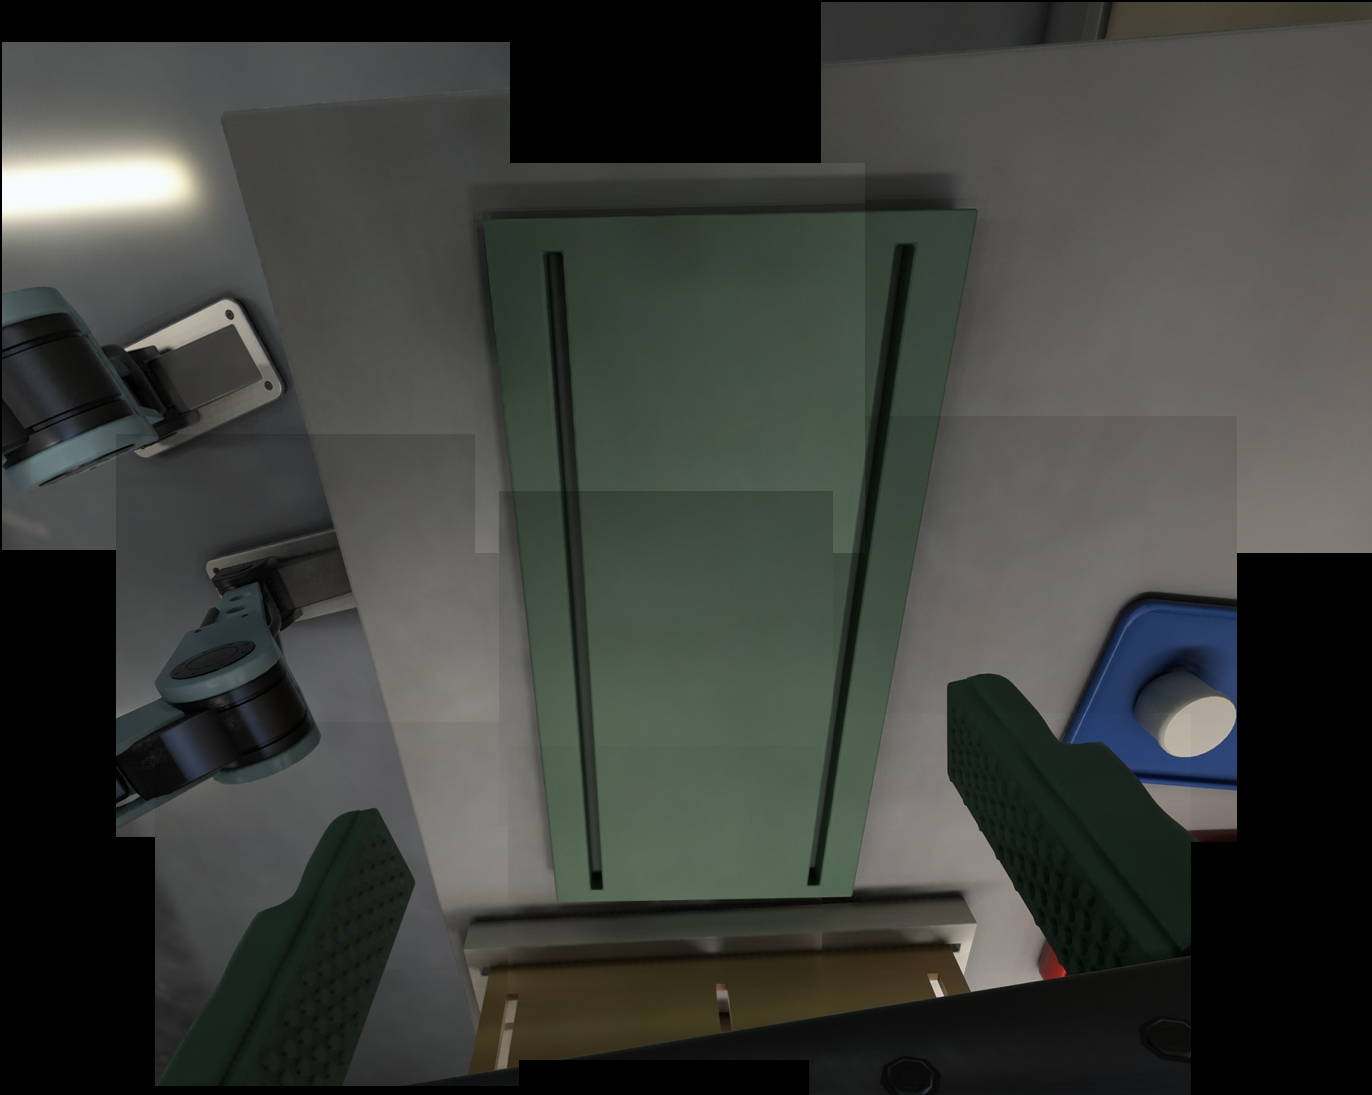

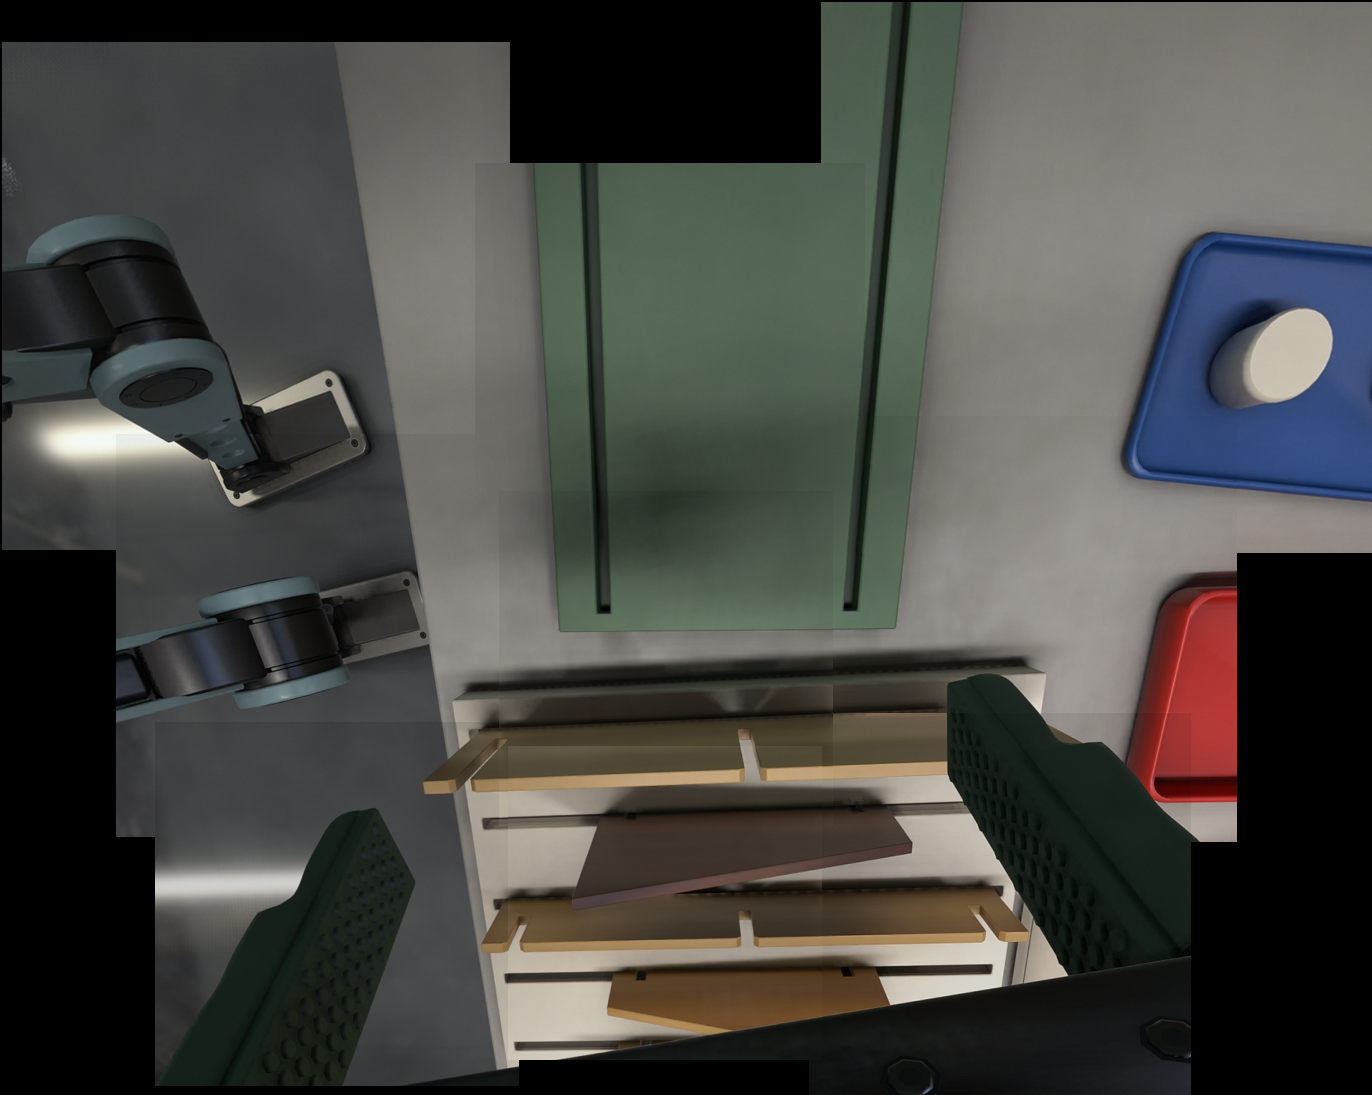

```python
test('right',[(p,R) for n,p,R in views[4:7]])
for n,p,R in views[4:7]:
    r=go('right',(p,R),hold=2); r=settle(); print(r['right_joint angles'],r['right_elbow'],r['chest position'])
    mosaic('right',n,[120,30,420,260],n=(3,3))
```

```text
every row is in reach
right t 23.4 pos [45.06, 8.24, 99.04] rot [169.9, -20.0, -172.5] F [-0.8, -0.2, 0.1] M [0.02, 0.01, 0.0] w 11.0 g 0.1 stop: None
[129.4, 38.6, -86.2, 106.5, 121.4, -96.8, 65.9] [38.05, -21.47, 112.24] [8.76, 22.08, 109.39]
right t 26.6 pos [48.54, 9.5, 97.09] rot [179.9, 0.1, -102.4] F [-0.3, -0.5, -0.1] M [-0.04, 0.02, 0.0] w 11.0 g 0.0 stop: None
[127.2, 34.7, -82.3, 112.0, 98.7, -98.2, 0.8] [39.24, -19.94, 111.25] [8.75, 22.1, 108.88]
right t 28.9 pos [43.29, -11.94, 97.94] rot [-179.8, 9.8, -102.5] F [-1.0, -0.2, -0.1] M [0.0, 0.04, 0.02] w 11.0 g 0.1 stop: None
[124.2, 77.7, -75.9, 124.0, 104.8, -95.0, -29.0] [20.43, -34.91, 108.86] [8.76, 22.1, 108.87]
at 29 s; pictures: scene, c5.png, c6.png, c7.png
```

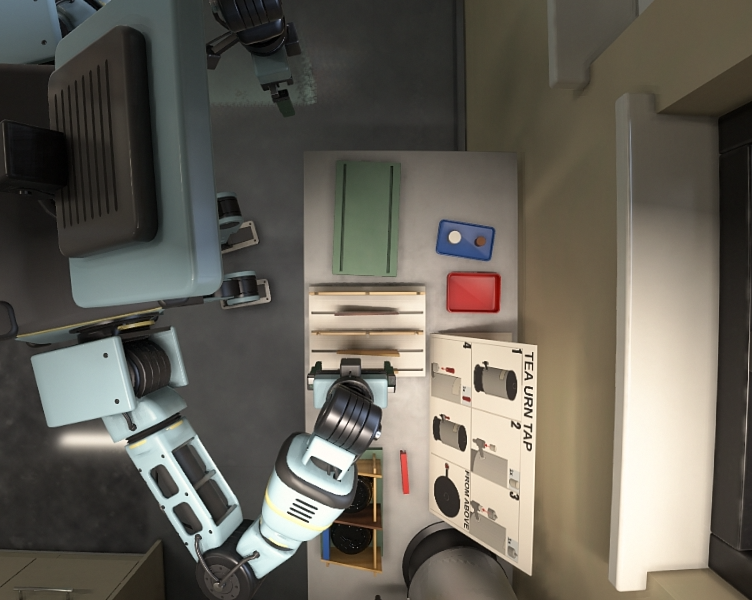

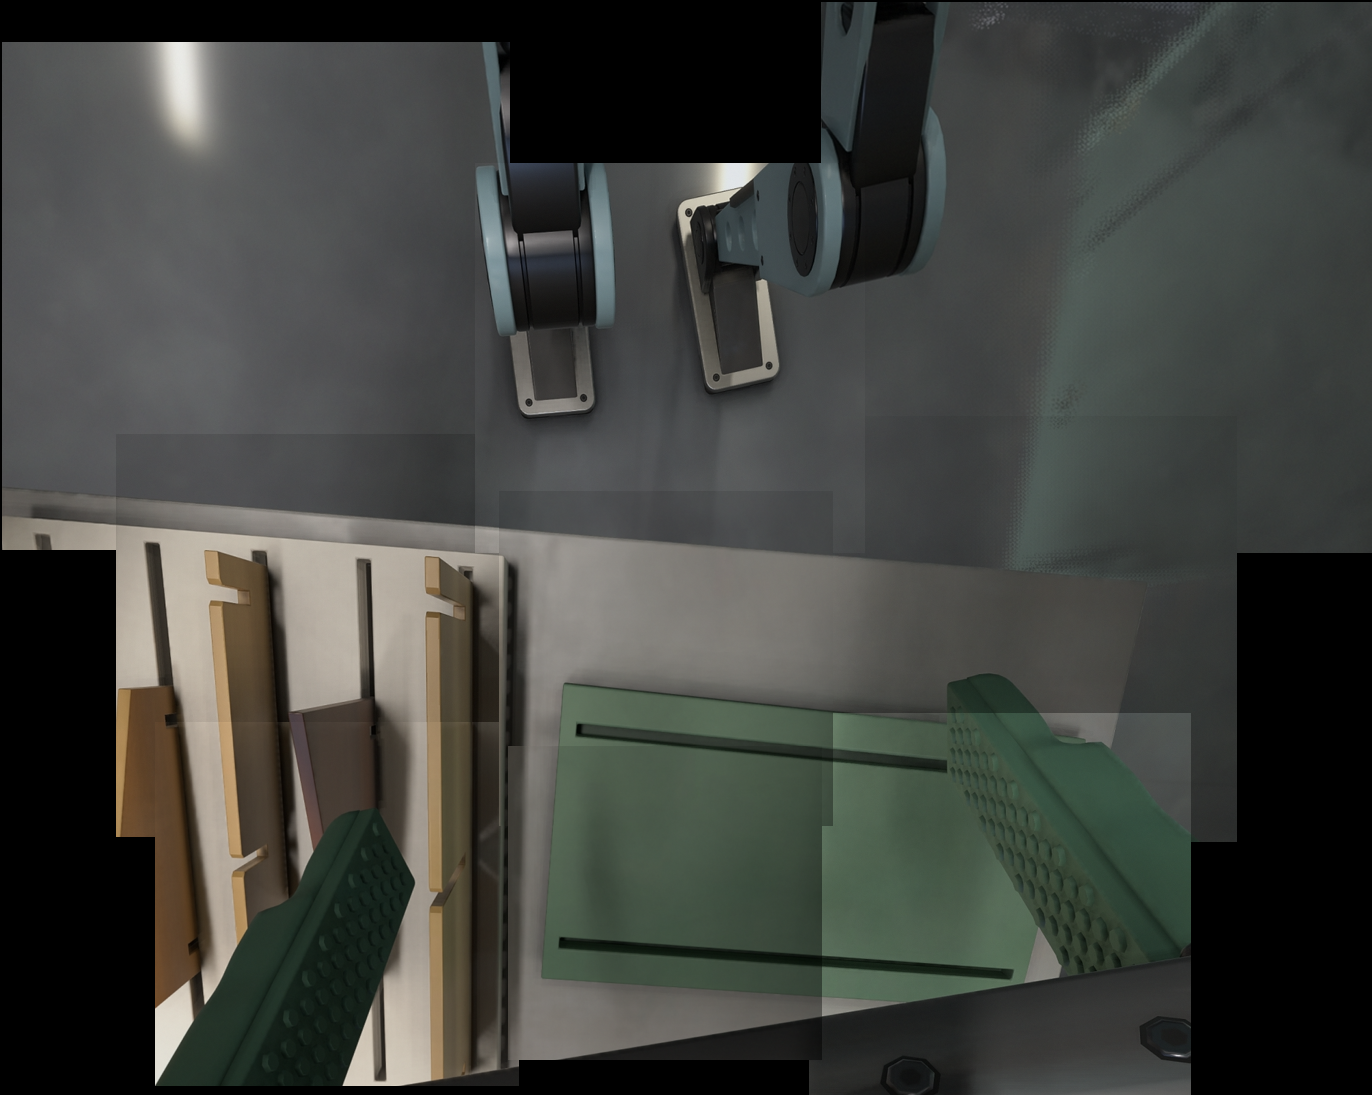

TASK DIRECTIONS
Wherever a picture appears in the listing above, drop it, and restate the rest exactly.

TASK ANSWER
```python
test('right',[(p,R) for n,p,R in views[4:7]])
for n,p,R in views[4:7]:
    r=go('right',(p,R),hold=2); r=settle(); print(r['right_joint angles'],r['right_elbow'],r['chest position'])
    mosaic('right',n,[120,30,420,260],n=(3,3))
```

```text
every row is in reach
right t 23.4 pos [45.06, 8.24, 99.04] rot [169.9, -20.0, -172.5] F [-0.8, -0.2, 0.1] M [0.02, 0.01, 0.0] w 11.0 g 0.1 stop: None
[129.4, 38.6, -86.2, 106.5, 121.4, -96.8, 65.9] [38.05, -21.47, 112.24] [8.76, 22.08, 109.39]
right t 26.6 pos [48.54, 9.5, 97.09] rot [179.9, 0.1, -102.4] F [-0.3, -0.5, -0.1] M [-0.04, 0.02, 0.0] w 11.0 g 0.0 stop: None
[127.2, 34.7, -82.3, 112.0, 98.7, -98.2, 0.8] [39.24, -19.94, 111.25] [8.75, 22.1, 108.88]
right t 28.9 pos [43.29, -11.94, 97.94] rot [-179.8, 9.8, -102.5] F [-1.0, -0.2, -0.1] M [0.0, 0.04, 0.02] w 11.0 g 0.1 stop: None
[124.2, 77.7, -75.9, 124.0, 104.8, -95.0, -29.0] [20.43, -34.91, 108.86] [8.76, 22.1, 108.87]
at 29 s; pictures: scene, c5.png, c6.png, c7.png
```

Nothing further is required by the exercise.